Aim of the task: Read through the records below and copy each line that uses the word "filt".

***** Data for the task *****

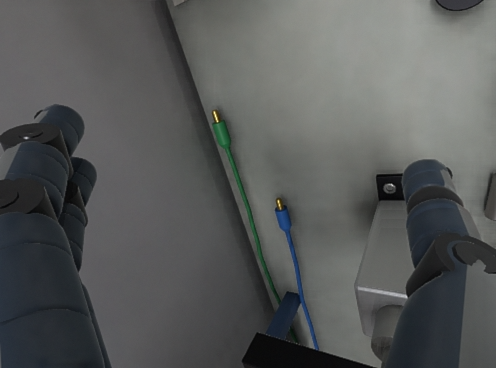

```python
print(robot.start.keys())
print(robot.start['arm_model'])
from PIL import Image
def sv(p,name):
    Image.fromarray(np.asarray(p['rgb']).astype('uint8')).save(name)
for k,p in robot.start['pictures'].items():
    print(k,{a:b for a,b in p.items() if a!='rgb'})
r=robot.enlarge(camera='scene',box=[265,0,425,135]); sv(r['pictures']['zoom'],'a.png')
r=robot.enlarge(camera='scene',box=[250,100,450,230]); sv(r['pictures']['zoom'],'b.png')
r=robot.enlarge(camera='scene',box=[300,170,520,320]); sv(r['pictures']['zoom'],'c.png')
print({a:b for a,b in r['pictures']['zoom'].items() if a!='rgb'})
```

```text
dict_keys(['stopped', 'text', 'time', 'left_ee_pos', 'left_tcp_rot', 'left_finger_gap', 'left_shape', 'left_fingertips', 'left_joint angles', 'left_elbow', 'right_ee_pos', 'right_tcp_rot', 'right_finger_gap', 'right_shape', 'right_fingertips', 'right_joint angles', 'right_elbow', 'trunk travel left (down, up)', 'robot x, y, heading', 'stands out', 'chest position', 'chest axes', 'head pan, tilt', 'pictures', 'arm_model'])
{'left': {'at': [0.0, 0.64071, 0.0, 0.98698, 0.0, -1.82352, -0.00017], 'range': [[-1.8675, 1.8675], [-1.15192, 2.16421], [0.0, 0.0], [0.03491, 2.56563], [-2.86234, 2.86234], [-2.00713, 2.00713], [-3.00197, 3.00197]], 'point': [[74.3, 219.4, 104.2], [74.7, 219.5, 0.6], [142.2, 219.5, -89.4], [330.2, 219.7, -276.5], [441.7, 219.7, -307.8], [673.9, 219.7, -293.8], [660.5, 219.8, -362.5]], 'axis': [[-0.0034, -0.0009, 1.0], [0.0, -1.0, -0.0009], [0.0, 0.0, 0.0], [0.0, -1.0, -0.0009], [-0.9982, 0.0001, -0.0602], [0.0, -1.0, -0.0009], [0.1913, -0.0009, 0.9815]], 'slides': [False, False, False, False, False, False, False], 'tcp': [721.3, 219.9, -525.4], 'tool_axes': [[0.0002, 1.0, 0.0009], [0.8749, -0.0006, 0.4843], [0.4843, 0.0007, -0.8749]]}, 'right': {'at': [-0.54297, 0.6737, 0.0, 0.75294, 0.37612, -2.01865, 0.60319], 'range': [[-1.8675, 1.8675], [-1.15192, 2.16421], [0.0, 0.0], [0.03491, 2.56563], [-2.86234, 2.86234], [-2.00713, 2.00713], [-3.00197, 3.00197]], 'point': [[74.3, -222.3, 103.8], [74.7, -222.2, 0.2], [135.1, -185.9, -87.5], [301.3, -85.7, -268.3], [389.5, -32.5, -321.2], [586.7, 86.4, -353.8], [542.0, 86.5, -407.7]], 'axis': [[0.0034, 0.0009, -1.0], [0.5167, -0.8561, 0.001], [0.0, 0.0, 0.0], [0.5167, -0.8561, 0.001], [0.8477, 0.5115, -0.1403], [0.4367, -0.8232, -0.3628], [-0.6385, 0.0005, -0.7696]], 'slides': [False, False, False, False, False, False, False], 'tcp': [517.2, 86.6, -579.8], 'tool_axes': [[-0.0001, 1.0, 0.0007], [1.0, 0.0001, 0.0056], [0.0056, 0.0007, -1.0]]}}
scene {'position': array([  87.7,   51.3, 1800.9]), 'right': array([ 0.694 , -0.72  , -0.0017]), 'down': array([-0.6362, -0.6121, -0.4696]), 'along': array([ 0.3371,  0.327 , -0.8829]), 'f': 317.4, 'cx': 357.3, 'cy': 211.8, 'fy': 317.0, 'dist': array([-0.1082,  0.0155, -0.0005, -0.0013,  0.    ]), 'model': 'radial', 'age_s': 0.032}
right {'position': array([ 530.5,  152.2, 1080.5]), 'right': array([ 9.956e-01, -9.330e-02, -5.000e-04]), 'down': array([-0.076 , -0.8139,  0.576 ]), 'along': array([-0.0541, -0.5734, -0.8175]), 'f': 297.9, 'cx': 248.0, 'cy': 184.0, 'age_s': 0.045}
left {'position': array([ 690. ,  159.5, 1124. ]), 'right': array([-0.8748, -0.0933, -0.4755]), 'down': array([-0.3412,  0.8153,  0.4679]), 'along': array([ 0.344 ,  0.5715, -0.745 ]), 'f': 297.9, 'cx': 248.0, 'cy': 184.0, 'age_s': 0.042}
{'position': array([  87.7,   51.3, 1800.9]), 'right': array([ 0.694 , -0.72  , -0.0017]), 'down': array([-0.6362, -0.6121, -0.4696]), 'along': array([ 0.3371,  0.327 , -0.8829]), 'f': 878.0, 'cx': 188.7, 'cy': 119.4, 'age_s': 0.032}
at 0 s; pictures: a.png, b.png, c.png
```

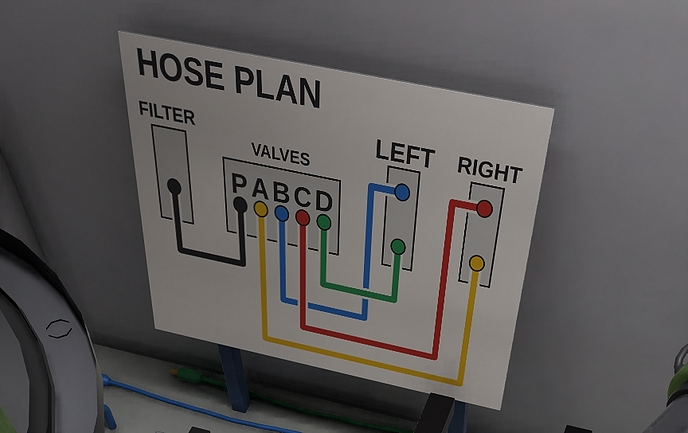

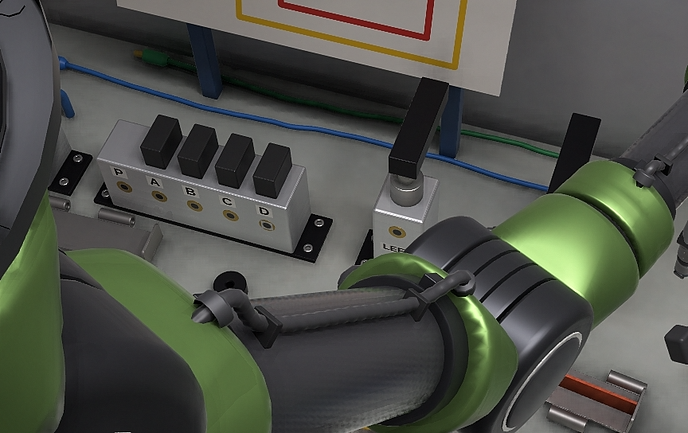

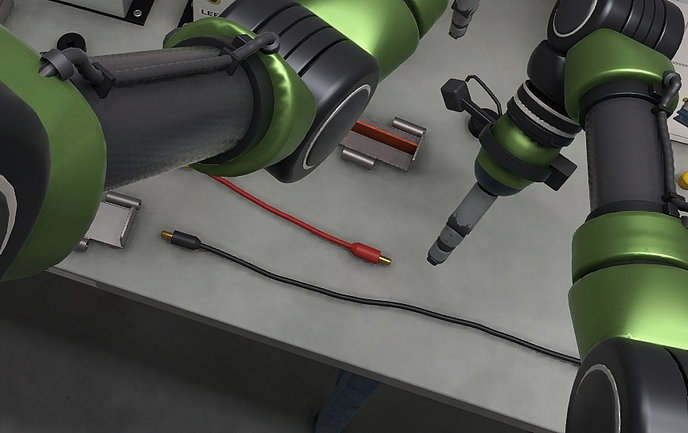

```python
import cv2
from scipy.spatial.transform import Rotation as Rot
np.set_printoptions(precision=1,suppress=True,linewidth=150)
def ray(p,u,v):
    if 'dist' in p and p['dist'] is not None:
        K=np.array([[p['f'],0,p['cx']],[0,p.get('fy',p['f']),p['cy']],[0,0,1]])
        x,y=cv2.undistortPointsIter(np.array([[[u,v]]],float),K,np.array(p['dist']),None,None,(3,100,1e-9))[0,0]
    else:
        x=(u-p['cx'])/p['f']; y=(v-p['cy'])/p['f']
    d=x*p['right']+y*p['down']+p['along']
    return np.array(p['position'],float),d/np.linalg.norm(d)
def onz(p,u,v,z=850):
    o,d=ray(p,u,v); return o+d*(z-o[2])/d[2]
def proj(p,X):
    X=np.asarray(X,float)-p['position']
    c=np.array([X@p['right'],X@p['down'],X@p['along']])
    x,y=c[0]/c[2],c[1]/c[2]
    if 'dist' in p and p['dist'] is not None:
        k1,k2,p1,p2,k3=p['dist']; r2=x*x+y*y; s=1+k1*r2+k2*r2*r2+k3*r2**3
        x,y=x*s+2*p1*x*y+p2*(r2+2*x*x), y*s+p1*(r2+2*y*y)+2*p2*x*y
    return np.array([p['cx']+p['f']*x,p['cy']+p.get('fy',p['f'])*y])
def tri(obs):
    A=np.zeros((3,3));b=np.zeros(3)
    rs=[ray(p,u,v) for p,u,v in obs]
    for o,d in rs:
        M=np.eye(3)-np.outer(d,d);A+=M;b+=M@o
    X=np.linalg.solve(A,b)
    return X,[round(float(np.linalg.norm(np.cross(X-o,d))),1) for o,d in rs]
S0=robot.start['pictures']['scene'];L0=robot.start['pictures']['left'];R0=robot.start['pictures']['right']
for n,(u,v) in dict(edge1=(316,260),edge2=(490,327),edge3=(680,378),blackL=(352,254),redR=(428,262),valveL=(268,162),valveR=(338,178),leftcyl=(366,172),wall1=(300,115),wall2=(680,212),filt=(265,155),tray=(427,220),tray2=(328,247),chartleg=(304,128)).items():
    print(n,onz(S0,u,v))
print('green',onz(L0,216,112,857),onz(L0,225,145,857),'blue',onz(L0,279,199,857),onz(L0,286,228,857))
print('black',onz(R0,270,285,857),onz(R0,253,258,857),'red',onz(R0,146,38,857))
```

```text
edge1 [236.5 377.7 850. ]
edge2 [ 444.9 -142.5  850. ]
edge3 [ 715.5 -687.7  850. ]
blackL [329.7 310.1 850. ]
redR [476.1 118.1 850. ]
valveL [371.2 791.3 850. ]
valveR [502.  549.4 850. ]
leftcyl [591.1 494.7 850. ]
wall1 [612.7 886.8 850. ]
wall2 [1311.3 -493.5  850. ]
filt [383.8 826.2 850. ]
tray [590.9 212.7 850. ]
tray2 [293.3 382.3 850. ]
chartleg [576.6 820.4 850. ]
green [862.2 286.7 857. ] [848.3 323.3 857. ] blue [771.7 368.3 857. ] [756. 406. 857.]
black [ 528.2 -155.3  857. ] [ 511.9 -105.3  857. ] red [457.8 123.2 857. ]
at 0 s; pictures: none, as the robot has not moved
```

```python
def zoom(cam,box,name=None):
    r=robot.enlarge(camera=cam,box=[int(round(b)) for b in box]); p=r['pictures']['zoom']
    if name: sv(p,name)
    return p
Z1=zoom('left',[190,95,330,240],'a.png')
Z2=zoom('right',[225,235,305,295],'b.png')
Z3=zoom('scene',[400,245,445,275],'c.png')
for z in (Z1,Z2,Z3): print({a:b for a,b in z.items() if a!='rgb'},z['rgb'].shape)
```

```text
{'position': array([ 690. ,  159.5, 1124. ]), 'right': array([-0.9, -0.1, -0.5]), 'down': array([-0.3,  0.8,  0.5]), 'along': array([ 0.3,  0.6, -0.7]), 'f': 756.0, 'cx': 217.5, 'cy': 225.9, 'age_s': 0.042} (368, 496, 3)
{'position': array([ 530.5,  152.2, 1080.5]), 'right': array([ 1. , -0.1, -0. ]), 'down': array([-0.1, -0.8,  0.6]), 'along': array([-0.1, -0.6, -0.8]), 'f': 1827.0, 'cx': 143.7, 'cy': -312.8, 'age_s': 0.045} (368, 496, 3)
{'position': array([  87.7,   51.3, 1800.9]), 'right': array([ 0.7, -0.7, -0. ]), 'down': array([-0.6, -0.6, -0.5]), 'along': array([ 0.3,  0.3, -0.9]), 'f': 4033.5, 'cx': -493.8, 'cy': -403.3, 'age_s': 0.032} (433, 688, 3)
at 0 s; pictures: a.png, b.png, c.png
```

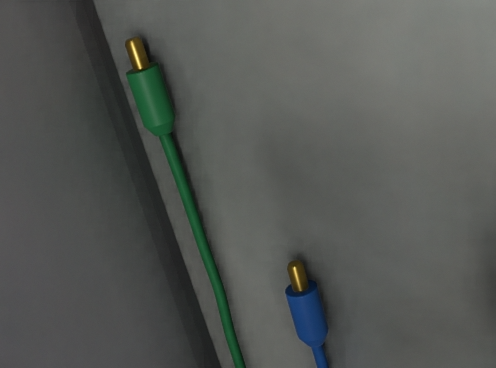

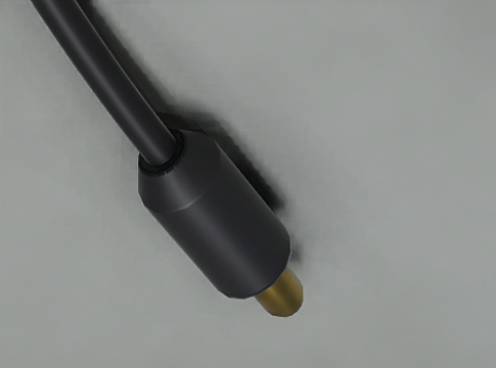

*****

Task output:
for n,(u,v) in dict(edge1=(316,260),edge2=(490,327),edge3=(680,378),blackL=(352,254),redR=(428,262),valveL=(268,162),valveR=(338,178),leftcyl=(366,172),wall1=(300,115),wall2=(680,212),filt=(265,155),tray=(427,220),tray2=(328,247),chartleg=(304,128)).items():
filt [383.8 826.2 850. ]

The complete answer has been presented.